In Houndsfleet, behind terraces with house names hung above tiny porches—
Larkrise, The Willows, Freida’s Farm, Greenforest—
lay the pens where London’s Guild of Works kept its armies of pitbeasts, and their curious smell hung in the air. Each morning, a dire circus parade of these animals trundled past the net curtains on dray-pulled wagons. Horny and savage, uniformly blind and scarred, they dribbled trails of shining ordure through the slats of their cages across which Houndsfleet’s prim residents would step as they headed off to go about the business of their many guilds. In physical terms, being a rentman was easy work for me. I hopped across flowerbeds. I ignored the shouts of aggrieved horticulturists and truanting children. I made my peace, through bribes of biscuit and the ends of my boots, with the cowardly and pompous little dogs. At least I wasn’t catching kingrats.
Ah, it’s you …
I was scarcely a face to these people, and I watched the guildsmistresses’ slippers flop into back kitchens and listened for the chime of the broken-spouted teapot where they innocently kept their money. Then back again that evening for those who were out, or pretended to be. The youngest child sent to the doorway. The pause and tinkle and the rumble of drawers in search of what should, should,
should—
if only I hadn’t married the bastard—be there …
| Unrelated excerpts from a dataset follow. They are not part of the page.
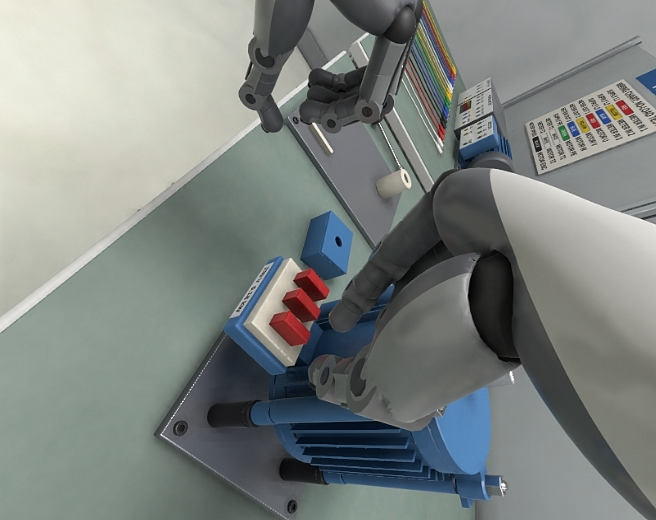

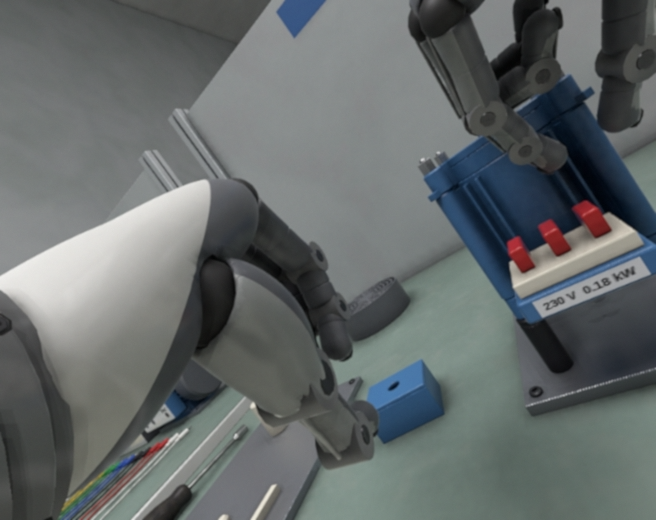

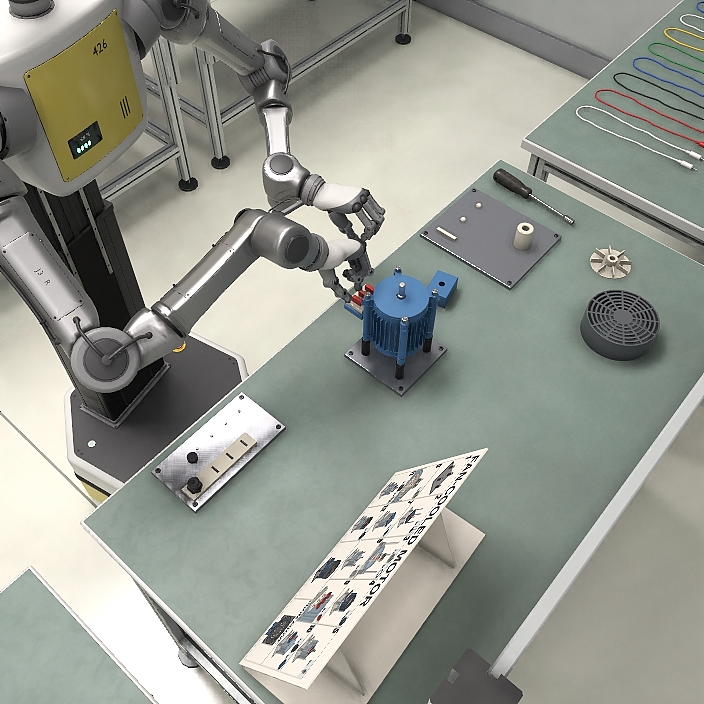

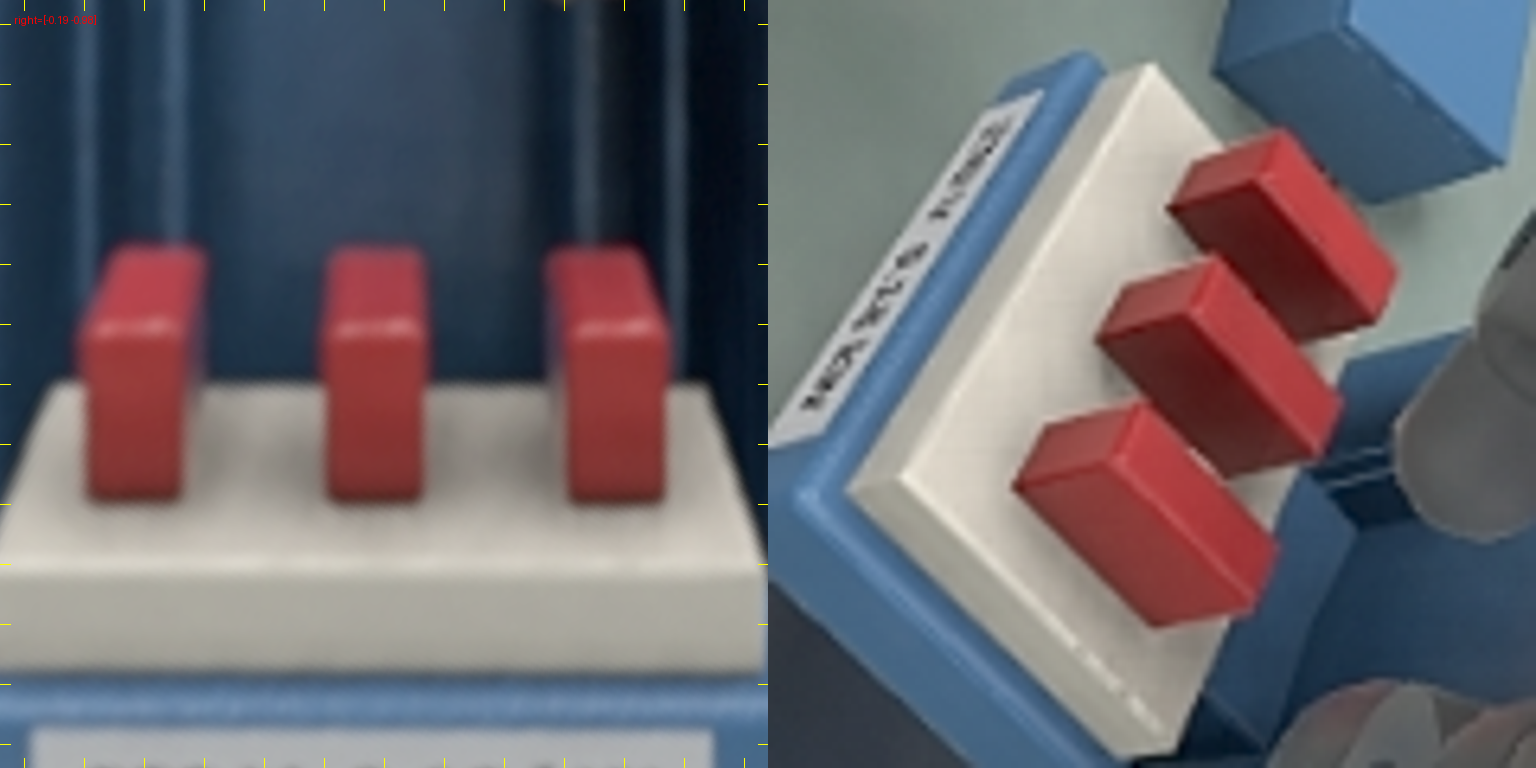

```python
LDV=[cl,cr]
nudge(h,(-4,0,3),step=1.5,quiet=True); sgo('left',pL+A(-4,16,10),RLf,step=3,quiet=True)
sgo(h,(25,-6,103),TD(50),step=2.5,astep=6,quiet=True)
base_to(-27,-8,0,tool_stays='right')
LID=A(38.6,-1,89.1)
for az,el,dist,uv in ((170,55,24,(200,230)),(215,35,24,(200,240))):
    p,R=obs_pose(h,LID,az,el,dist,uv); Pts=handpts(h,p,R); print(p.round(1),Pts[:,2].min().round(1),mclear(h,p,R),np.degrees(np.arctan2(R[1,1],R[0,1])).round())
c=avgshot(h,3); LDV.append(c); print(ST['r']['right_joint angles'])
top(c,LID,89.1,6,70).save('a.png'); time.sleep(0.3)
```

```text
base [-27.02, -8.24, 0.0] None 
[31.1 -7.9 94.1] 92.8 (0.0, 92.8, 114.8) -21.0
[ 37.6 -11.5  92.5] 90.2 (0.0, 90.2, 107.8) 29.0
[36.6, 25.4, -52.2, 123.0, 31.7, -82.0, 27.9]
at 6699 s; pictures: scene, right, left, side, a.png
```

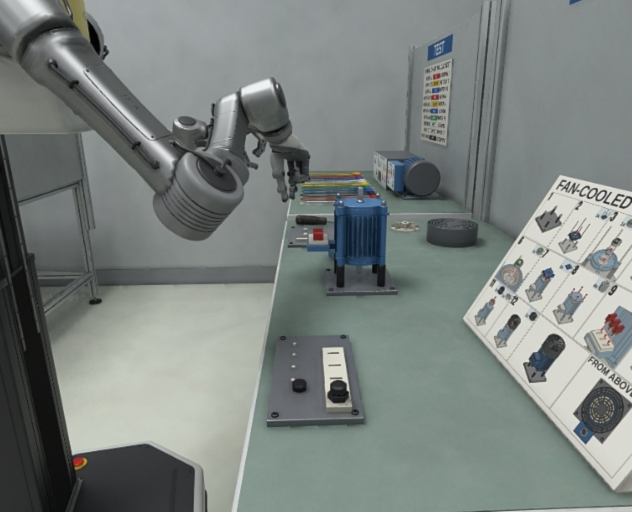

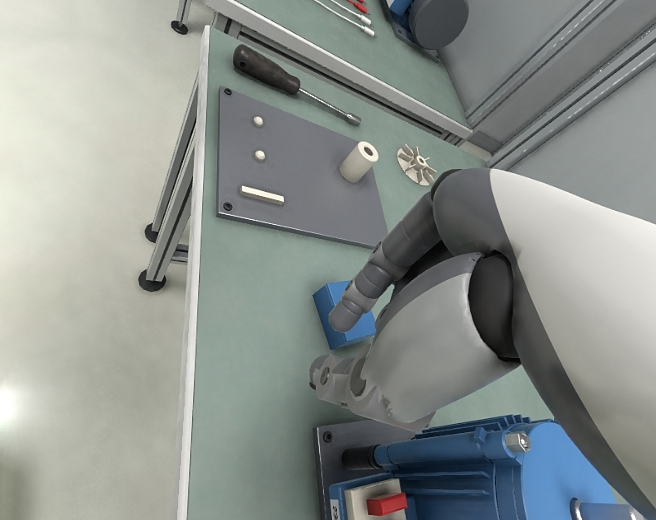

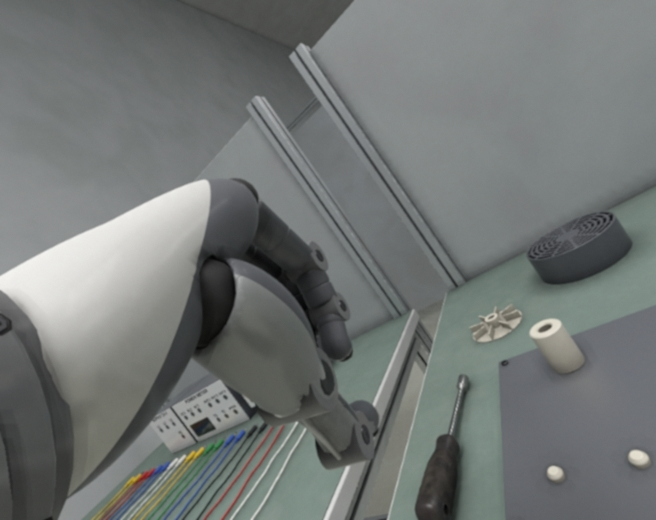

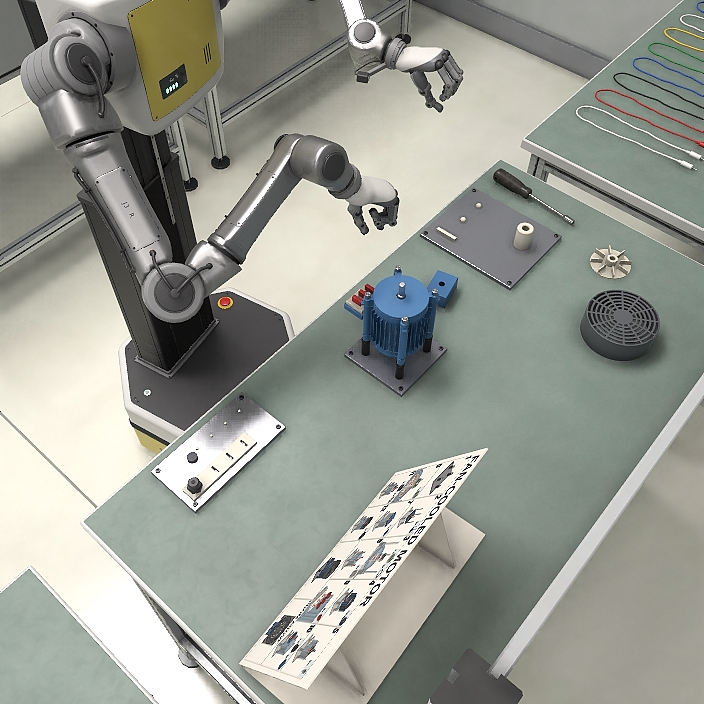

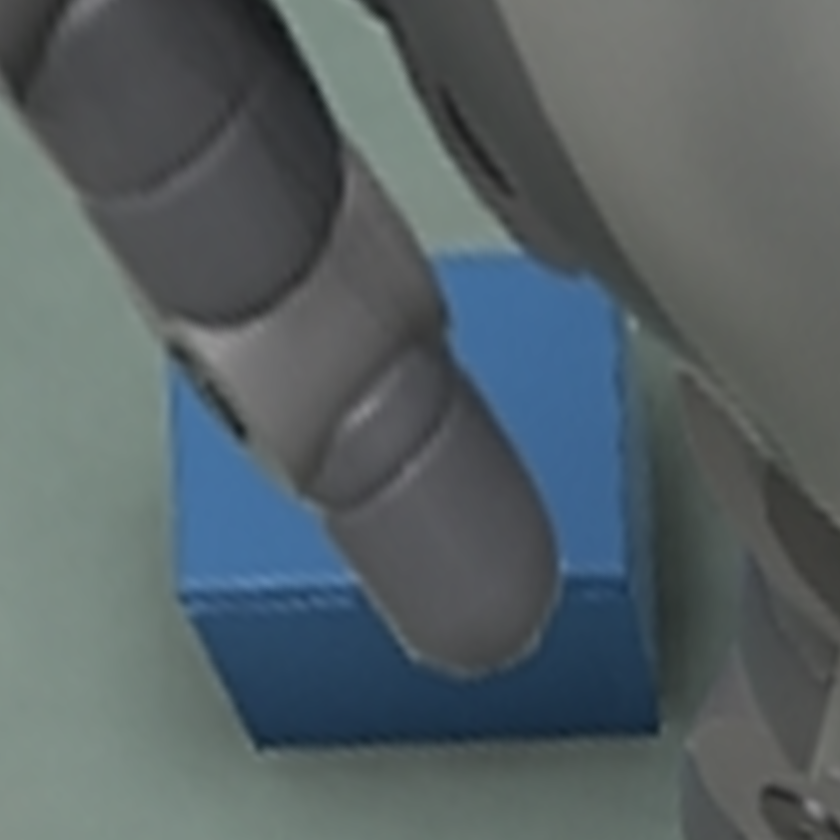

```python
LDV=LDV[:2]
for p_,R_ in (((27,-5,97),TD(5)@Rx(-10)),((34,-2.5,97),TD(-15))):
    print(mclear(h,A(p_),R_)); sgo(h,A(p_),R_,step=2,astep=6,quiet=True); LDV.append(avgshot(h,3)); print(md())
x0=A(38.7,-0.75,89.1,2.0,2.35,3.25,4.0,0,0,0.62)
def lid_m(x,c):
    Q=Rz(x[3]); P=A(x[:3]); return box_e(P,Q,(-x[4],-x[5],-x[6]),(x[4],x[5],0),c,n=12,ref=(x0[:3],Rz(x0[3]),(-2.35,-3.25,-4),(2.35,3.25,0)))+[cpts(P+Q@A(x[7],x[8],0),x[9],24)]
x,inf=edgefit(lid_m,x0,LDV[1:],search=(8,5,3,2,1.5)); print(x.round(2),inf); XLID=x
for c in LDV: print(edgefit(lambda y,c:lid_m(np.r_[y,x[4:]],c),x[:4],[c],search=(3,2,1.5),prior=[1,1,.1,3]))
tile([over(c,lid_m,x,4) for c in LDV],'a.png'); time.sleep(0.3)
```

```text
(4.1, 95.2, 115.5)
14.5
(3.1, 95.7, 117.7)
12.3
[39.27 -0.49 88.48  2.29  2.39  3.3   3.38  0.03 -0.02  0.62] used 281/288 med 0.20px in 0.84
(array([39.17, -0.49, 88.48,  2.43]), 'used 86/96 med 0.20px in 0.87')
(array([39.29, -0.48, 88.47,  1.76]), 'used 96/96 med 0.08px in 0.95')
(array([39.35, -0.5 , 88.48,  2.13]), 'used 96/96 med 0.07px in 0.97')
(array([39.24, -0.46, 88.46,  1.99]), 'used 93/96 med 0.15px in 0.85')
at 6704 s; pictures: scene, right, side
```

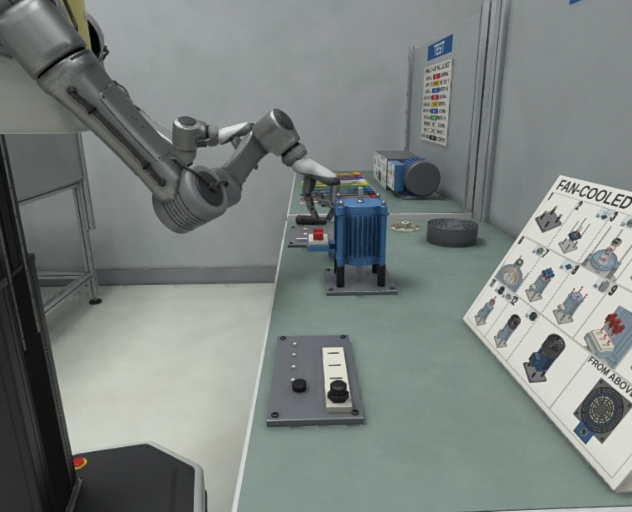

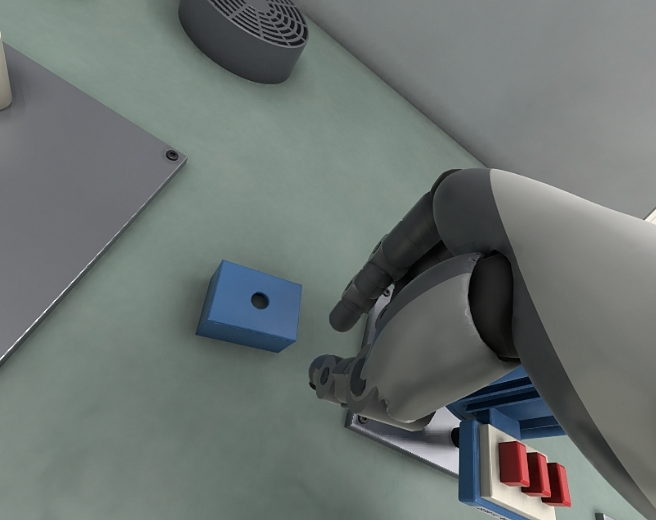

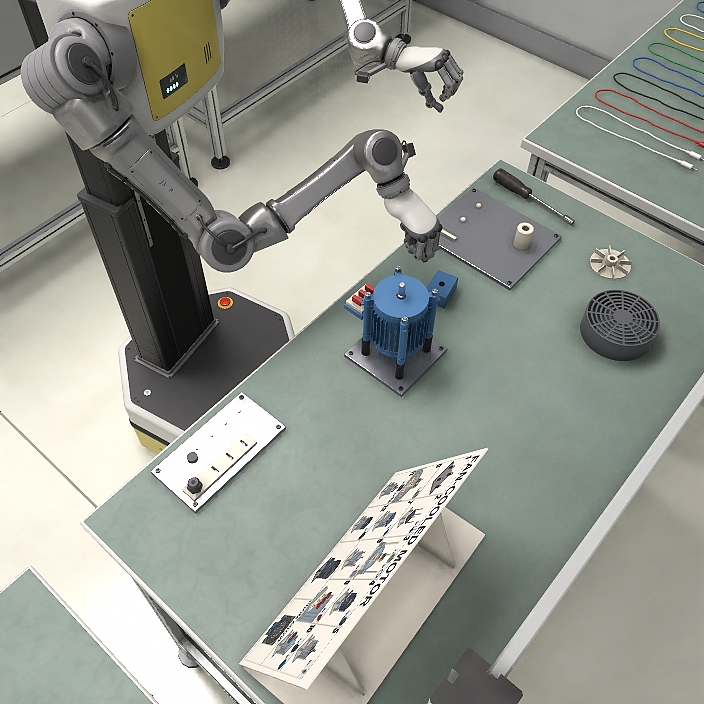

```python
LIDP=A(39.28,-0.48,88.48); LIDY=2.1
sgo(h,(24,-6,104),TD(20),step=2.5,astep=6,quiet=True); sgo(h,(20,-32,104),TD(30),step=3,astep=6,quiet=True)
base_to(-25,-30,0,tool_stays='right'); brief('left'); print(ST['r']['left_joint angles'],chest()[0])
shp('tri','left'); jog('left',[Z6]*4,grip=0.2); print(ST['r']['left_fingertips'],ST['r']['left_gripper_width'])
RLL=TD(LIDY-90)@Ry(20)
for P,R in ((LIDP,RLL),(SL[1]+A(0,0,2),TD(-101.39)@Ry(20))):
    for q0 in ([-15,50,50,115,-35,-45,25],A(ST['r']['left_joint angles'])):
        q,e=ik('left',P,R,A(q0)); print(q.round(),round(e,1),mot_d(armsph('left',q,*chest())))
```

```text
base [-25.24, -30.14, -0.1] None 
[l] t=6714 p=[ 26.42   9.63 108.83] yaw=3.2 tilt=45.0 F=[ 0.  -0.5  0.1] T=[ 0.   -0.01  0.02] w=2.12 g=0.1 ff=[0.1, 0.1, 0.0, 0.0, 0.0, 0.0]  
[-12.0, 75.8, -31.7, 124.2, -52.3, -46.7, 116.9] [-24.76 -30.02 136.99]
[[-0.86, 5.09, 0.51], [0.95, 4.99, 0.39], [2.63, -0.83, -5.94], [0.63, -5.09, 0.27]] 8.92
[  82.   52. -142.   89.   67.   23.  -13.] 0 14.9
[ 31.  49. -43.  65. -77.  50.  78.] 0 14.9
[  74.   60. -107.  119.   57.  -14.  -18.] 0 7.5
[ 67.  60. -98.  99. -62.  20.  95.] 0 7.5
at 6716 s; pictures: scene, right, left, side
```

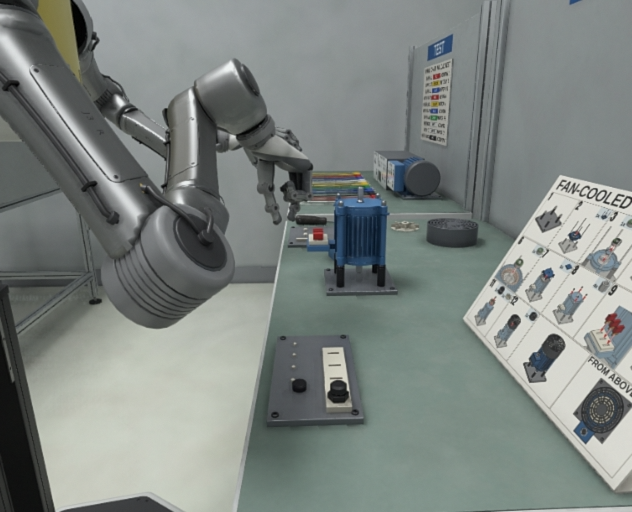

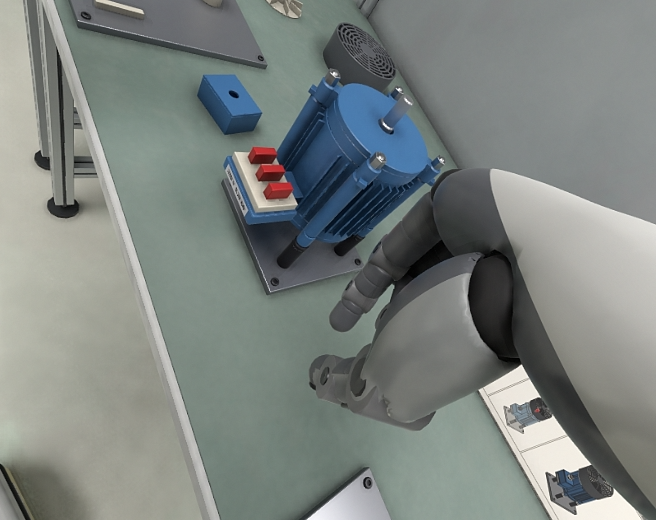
I’d come to understand the warning signs of a forthcoming eviction. The slight extra tension in a guildsmistress’s fingers before the last precious shilling was released, the sleek off-meat odour of a bubbling sheep’s head when the rest of the street were tucking into chops. A glance outside along the pebbledash, work-callused hands pushed through hair, then reaching towards me, although often as not at that moment the dog would start barking, the baby crying, the kettle singing, and the dim idea of some other exchange which would put right the columns of their rentbook would remain the ghost of a possibility. These guildswomen offered their bodies like tear-stained parcels of regret, and I scarcely needed my inherent caution to refuse them. Over the years, since my near-priceless encounter with Doreen, I had learnt to take the occasional relief which I needed with cheerful efficiency from the women who openly plied their trade. Money changed hands there, too, but at least there was something straightforward—almost clean, medicinal, hygienic—about those exchanges.

After a non-existent lunch, I reached Sunrise Crescent. There were tight distinctions along these Drives, Gardens, Walks and Avenues, where members of the Copyists’ Guild shared bedroom walls and dustbins with Actuarial Registrars and Lesser Certified Accountants. They all thought that they were above each other, and especially above the sorts of non-guildsmen (they couldn’t bring themselves to think of me as a mart) who made his living collecting rent. So I always noticed the ones who treated me like a human being. For this reason, Master Mather, who’d lived alone at number 19 on Sunrise Crescent before his eviction last winter, had come to my attention.